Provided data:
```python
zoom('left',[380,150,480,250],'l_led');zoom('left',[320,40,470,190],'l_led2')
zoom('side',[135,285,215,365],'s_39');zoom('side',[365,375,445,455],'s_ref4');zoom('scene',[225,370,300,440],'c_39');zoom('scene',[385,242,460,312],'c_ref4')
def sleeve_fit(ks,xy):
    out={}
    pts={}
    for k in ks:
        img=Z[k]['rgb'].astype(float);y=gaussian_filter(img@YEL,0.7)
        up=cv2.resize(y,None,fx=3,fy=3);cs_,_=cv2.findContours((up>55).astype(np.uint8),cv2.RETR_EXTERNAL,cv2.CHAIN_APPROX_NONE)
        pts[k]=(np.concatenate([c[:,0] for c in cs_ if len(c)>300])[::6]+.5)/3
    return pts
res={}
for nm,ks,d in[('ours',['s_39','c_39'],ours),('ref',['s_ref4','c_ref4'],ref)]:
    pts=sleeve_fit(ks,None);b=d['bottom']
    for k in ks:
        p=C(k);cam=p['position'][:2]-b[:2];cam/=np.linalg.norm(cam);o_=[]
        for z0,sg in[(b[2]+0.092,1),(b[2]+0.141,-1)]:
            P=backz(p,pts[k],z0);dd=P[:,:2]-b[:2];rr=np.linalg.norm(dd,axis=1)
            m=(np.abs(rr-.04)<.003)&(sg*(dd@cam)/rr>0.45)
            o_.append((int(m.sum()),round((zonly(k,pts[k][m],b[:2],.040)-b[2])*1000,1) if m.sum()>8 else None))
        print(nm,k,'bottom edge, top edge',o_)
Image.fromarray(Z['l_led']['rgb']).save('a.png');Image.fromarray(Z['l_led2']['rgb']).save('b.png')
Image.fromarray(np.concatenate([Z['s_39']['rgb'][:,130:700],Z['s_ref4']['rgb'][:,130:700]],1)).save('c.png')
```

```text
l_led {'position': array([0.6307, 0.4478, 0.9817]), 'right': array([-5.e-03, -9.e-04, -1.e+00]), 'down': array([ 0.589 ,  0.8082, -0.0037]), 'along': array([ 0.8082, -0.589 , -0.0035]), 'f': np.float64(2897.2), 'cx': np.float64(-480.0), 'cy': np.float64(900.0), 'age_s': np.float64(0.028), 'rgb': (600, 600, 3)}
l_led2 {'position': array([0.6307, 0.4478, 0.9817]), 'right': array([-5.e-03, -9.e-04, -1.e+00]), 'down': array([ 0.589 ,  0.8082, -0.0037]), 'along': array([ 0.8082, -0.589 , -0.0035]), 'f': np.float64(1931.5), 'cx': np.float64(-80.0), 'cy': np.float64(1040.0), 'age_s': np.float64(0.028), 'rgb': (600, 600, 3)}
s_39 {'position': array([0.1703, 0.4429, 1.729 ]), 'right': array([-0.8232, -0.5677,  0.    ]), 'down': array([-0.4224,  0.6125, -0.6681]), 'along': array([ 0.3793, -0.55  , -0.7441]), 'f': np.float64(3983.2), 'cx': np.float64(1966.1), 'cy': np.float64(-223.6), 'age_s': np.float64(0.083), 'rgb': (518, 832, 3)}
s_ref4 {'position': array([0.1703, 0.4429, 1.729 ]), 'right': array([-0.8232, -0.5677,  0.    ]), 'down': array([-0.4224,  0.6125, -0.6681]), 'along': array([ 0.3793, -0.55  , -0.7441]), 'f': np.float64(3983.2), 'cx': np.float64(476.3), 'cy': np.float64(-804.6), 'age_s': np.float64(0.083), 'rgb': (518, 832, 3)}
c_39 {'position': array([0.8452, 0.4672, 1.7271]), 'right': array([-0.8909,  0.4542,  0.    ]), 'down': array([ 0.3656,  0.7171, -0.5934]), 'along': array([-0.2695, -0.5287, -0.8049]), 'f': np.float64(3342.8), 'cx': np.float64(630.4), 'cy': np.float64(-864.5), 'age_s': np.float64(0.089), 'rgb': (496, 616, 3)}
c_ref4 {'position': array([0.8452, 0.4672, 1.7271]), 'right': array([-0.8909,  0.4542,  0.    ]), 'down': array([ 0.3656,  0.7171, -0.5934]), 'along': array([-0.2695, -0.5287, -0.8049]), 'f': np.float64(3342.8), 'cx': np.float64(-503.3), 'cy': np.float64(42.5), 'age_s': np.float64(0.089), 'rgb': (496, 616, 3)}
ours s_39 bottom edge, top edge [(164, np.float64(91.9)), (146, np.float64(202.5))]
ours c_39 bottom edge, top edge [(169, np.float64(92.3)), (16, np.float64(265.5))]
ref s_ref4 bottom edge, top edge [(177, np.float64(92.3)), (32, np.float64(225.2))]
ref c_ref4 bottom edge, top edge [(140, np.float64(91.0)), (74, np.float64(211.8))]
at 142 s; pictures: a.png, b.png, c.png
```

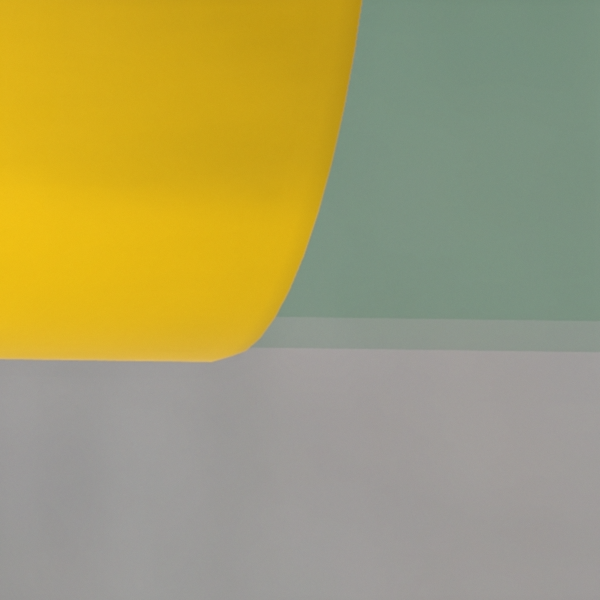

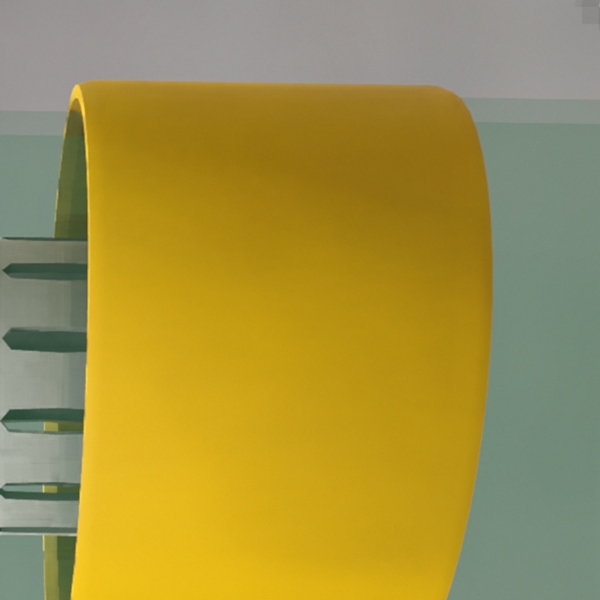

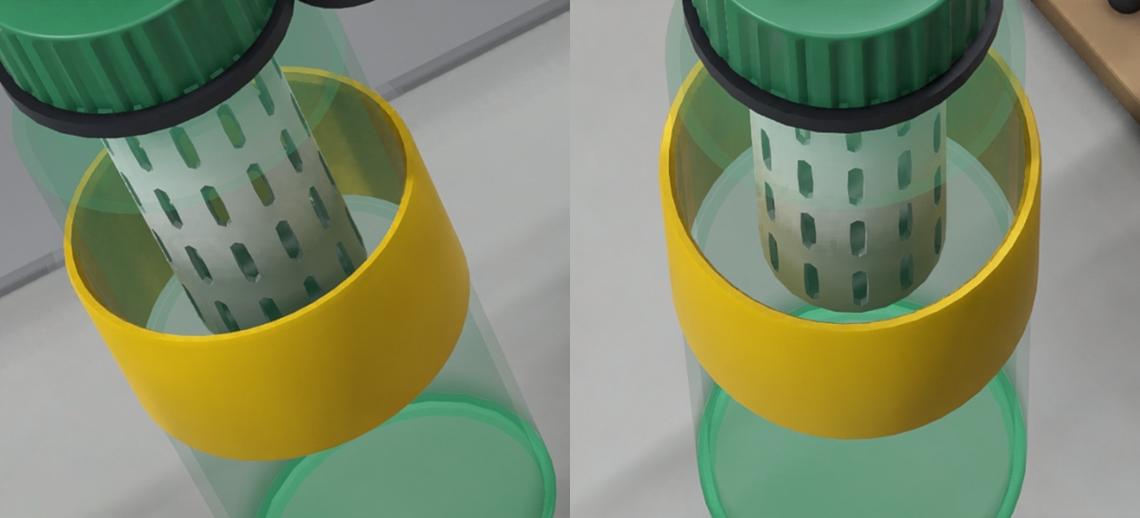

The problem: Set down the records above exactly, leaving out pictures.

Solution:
```python
zoom('left',[380,150,480,250],'l_led');zoom('left',[320,40,470,190],'l_led2')
zoom('side',[135,285,215,365],'s_39');zoom('side',[365,375,445,455],'s_ref4');zoom('scene',[225,370,300,440],'c_39');zoom('scene',[385,242,460,312],'c_ref4')
def sleeve_fit(ks,xy):
    out={}
    pts={}
    for k in ks:
        img=Z[k]['rgb'].astype(float);y=gaussian_filter(img@YEL,0.7)
        up=cv2.resize(y,None,fx=3,fy=3);cs_,_=cv2.findContours((up>55).astype(np.uint8),cv2.RETR_EXTERNAL,cv2.CHAIN_APPROX_NONE)
        pts[k]=(np.concatenate([c[:,0] for c in cs_ if len(c)>300])[::6]+.5)/3
    return pts
res={}
for nm,ks,d in[('ours',['s_39','c_39'],ours),('ref',['s_ref4','c_ref4'],ref)]:
    pts=sleeve_fit(ks,None);b=d['bottom']
    for k in ks:
        p=C(k);cam=p['position'][:2]-b[:2];cam/=np.linalg.norm(cam);o_=[]
        for z0,sg in[(b[2]+0.092,1),(b[2]+0.141,-1)]:
            P=backz(p,pts[k],z0);dd=P[:,:2]-b[:2];rr=np.linalg.norm(dd,axis=1)
            m=(np.abs(rr-.04)<.003)&(sg*(dd@cam)/rr>0.45)
            o_.append((int(m.sum()),round((zonly(k,pts[k][m],b[:2],.040)-b[2])*1000,1) if m.sum()>8 else None))
        print(nm,k,'bottom edge, top edge',o_)
Image.fromarray(Z['l_led']['rgb']).save('a.png');Image.fromarray(Z['l_led2']['rgb']).save('b.png')
Image.fromarray(np.concatenate([Z['s_39']['rgb'][:,130:700],Z['s_ref4']['rgb'][:,130:700]],1)).save('c.png')
```

```text
l_led {'position': array([0.6307, 0.4478, 0.9817]), 'right': array([-5.e-03, -9.e-04, -1.e+00]), 'down': array([ 0.589 ,  0.8082, -0.0037]), 'along': array([ 0.8082, -0.589 , -0.0035]), 'f': np.float64(2897.2), 'cx': np.float64(-480.0), 'cy': np.float64(900.0), 'age_s': np.float64(0.028), 'rgb': (600, 600, 3)}
l_led2 {'position': array([0.6307, 0.4478, 0.9817]), 'right': array([-5.e-03, -9.e-04, -1.e+00]), 'down': array([ 0.589 ,  0.8082, -0.0037]), 'along': array([ 0.8082, -0.589 , -0.0035]), 'f': np.float64(1931.5), 'cx': np.float64(-80.0), 'cy': np.float64(1040.0), 'age_s': np.float64(0.028), 'rgb': (600, 600, 3)}
s_39 {'position': array([0.1703, 0.4429, 1.729 ]), 'right': array([-0.8232, -0.5677,  0.    ]), 'down': array([-0.4224,  0.6125, -0.6681]), 'along': array([ 0.3793, -0.55  , -0.7441]), 'f': np.float64(3983.2), 'cx': np.float64(1966.1), 'cy': np.float64(-223.6), 'age_s': np.float64(0.083), 'rgb': (518, 832, 3)}
s_ref4 {'position': array([0.1703, 0.4429, 1.729 ]), 'right': array([-0.8232, -0.5677,  0.    ]), 'down': array([-0.4224,  0.6125, -0.6681]), 'along': array([ 0.3793, -0.55  , -0.7441]), 'f': np.float64(3983.2), 'cx': np.float64(476.3), 'cy': np.float64(-804.6), 'age_s': np.float64(0.083), 'rgb': (518, 832, 3)}
c_39 {'position': array([0.8452, 0.4672, 1.7271]), 'right': array([-0.8909,  0.4542,  0.    ]), 'down': array([ 0.3656,  0.7171, -0.5934]), 'along': array([-0.2695, -0.5287, -0.8049]), 'f': np.float64(3342.8), 'cx': np.float64(630.4), 'cy': np.float64(-864.5), 'age_s': np.float64(0.089), 'rgb': (496, 616, 3)}
c_ref4 {'position': array([0.8452, 0.4672, 1.7271]), 'right': array([-0.8909,  0.4542,  0.    ]), 'down': array([ 0.3656,  0.7171, -0.5934]), 'along': array([-0.2695, -0.5287, -0.8049]), 'f': np.float64(3342.8), 'cx': np.float64(-503.3), 'cy': np.float64(42.5), 'age_s': np.float64(0.089), 'rgb': (496, 616, 3)}
ours s_39 bottom edge, top edge [(164, np.float64(91.9)), (146, np.float64(202.5))]
ours c_39 bottom edge, top edge [(169, np.float64(92.3)), (16, np.float64(265.5))]
ref s_ref4 bottom edge, top edge [(177, np.float64(92.3)), (32, np.float64(225.2))]
ref c_ref4 bottom edge, top edge [(140, np.float64(91.0)), (74, np.float64(211.8))]
at 142 s; pictures: a.png, b.png, c.png
```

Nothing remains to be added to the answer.